Content analysis of survey data
We conducted a content analysis of responses to the two open-ended questions addressing the pandemic obtained in the survey [27, 28]. We employed both qualitative and quantitative analysis to provide a richer interpretation of the data. The inductive or qualitative content analysis captures themes that emerge from the data, whereas the deductive or quantitative content analysis begins with predetermined codes informed by theory and the qualitative findings [29]. In line with an exploratory sequential approach [30, 31], responses were first qualitatively analyzed for emergent themes. Those findings then informed the coding approach for the quantitative content analysis.
Qualitative analysis
To answer RQ1, a thematic analysis was conducted by two authors using the widely validated, rigorous constant comparative method (CCM) [32, 33]. From this approach, data were constantly compared for emergent themes and further analyzed to provide rich descriptions and properties of those themes. Data were initially kept separate for each survey item; however, analyses revealed early on that participants’ responses to both survey items overlapped significantly. As such, data analysis was collapsed to explore changes in caregivers’ experiences due to the pandemic. Analytical steps for CCM included (a) immersing oneself in the data by constantly reading and comparing participants’ responses, (b) identifying concepts and assigning codes to text in responses, (c) grouping categories of emergent themes, and (d) collapsing categories based on shared characteristics or thematic properties. Once a codebook was developed by the first author (C.F.), another author (A.K.) conducted an analysis of the full data set using the codebook to validate the themes and further ensure rigor [34]. Both coders also independently analyzed the data for severity in response to more fully appreciate that participants’ experiences ranged in severity.
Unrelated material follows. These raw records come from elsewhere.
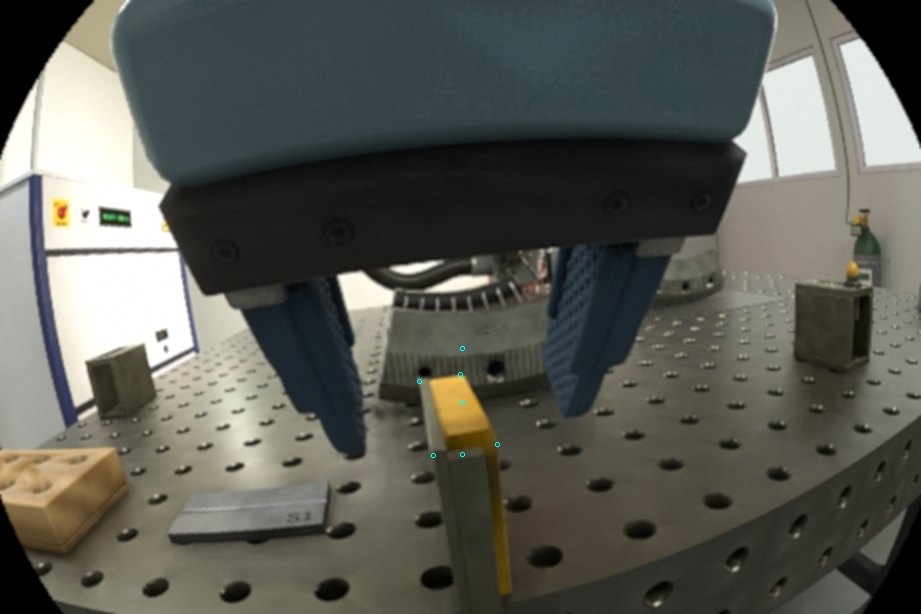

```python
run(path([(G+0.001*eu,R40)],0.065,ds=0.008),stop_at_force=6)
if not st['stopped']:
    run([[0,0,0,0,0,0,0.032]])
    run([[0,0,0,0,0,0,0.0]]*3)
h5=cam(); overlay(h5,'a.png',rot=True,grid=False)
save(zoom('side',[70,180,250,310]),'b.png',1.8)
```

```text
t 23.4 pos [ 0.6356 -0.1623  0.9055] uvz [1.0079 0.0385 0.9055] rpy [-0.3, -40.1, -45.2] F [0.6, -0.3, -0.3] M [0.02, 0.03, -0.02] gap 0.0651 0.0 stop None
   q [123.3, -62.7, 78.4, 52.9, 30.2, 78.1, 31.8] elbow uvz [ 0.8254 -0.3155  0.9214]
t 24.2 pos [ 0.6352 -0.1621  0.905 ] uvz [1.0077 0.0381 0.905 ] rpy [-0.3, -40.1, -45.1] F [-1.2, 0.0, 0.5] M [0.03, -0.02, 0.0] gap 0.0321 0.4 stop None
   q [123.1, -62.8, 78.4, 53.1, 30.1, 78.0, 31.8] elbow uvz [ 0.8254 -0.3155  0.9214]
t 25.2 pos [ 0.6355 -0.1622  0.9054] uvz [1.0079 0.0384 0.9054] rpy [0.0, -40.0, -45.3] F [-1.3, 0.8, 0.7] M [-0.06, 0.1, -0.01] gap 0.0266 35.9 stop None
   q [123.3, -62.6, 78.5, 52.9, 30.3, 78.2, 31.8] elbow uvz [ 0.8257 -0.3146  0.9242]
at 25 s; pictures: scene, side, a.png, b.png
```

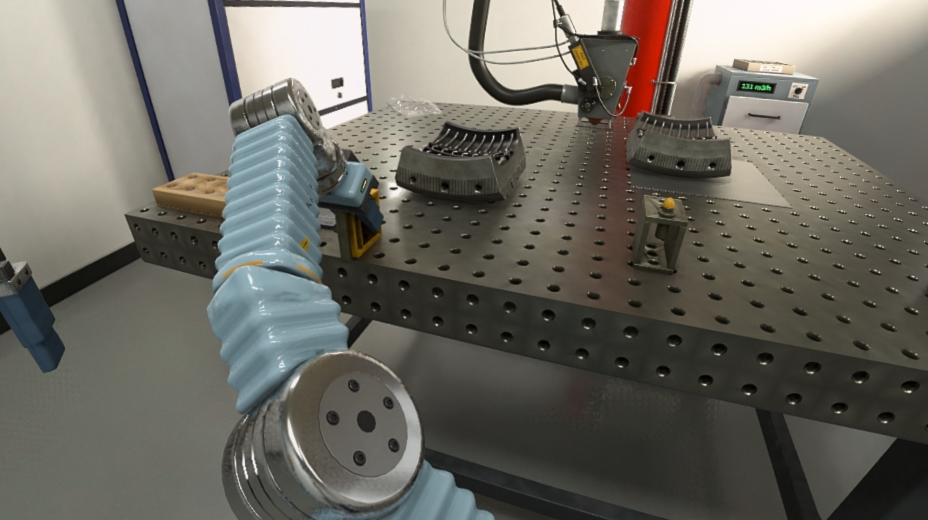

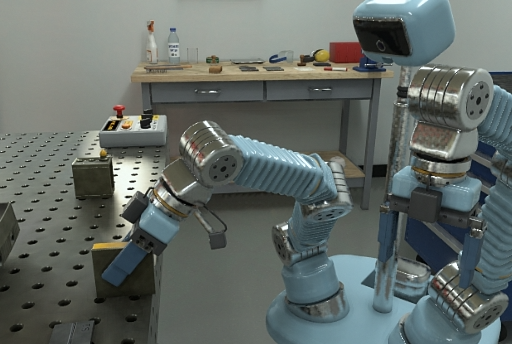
This included searching for words indicating severity (e.g., heartbreaking, regret, panic, anxiety, and devastating) to identify which themes used such language as well as the frequency of responses within those themes that included this language.
Quantitative analysis
To further understand caregivers’ experiences of uncertainty, the quantitative analysis (RQ2–3) was informed by UMT theoretical constructs. Specifically, we drew upon several typologies from the literature on UMT to develop the units of coding/codebook for the current study (see Fig. 1). The categories for sources of uncertainty during COVID-19 were derived from work by Brashers et al. [15, 17, 19]. The uncertainty management strategies category was developed using typologies from previous work [18, 26], including both information-seeking and avoidance strategies. Sources of medical uncertainty were drawn from UMT-related work by Dean and Street [35] that examined uncertainty in clinical encounters. Finally, the authors developed an “other sources of uncertainty related to COVID-19” category to code comments regarding uncertainty about the duration of the COVID-19 pandemic and caregiver/parent susceptibility to COVID-19.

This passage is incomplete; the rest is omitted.